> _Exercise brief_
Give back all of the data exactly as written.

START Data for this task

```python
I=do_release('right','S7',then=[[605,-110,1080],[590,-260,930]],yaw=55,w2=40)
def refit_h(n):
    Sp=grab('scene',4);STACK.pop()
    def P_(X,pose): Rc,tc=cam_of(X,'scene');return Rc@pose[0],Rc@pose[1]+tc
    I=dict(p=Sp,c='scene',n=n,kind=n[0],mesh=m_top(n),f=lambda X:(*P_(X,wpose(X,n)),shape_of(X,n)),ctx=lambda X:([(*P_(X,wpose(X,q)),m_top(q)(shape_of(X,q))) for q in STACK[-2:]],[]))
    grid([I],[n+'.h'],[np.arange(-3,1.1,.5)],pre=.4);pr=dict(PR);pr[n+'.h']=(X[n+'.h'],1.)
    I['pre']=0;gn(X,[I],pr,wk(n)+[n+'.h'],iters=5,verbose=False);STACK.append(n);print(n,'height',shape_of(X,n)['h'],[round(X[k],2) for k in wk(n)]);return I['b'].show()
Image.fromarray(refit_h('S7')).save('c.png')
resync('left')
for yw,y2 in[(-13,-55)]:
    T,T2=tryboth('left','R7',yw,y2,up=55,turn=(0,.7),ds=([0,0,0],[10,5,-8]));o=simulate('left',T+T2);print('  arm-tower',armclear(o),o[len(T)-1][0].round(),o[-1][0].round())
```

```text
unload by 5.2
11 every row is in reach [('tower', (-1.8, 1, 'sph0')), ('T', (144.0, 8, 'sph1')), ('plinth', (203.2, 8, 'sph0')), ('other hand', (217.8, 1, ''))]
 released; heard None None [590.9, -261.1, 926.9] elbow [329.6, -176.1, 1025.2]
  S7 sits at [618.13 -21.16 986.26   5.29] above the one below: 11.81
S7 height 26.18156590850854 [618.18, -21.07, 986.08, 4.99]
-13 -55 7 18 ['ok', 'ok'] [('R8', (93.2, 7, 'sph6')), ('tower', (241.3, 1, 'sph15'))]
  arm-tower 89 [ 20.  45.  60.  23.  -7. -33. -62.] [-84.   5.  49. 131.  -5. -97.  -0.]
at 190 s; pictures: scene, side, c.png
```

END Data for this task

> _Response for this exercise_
```python
I=do_release('right','S7',then=[[605,-110,1080],[590,-260,930]],yaw=55,w2=40)
def refit_h(n):
    Sp=grab('scene',4);STACK.pop()
    def P_(X,pose): Rc,tc=cam_of(X,'scene');return Rc@pose[0],Rc@pose[1]+tc
    I=dict(p=Sp,c='scene',n=n,kind=n[0],mesh=m_top(n),f=lambda X:(*P_(X,wpose(X,n)),shape_of(X,n)),ctx=lambda X:([(*P_(X,wpose(X,q)),m_top(q)(shape_of(X,q))) for q in STACK[-2:]],[]))
    grid([I],[n+'.h'],[np.arange(-3,1.1,.5)],pre=.4);pr=dict(PR);pr[n+'.h']=(X[n+'.h'],1.)
    I['pre']=0;gn(X,[I],pr,wk(n)+[n+'.h'],iters=5,verbose=False);STACK.append(n);print(n,'height',shape_of(X,n)['h'],[round(X[k],2) for k in wk(n)]);return I['b'].show()
Image.fromarray(refit_h('S7')).save('c.png')
resync('left')
for yw,y2 in[(-13,-55)]:
    T,T2=tryboth('left','R7',yw,y2,up=55,turn=(0,.7),ds=([0,0,0],[10,5,-8]));o=simulate('left',T+T2);print('  arm-tower',armclear(o),o[len(T)-1][0].round(),o[-1][0].round())
```

```text
unload by 5.2
11 every row is in reach [('tower', (-1.8, 1, 'sph0')), ('T', (144.0, 8, 'sph1')), ('plinth', (203.2, 8, 'sph0')), ('other hand', (217.8, 1, ''))]
 released; heard None None [590.9, -261.1, 926.9] elbow [329.6, -176.1, 1025.2]
  S7 sits at [618.13 -21.16 986.26   5.29] above the one below: 11.81
S7 height 26.18156590850854 [618.18, -21.07, 986.08, 4.99]
-13 -55 7 18 ['ok', 'ok'] [('R8', (93.2, 7, 'sph6')), ('tower', (241.3, 1, 'sph15'))]
  arm-tower 89 [ 20.  45.  60.  23.  -7. -33. -62.] [-84.   5.  49. 131.  -5. -97.  -0.]
at 190 s; pictures: scene, side, c.png
```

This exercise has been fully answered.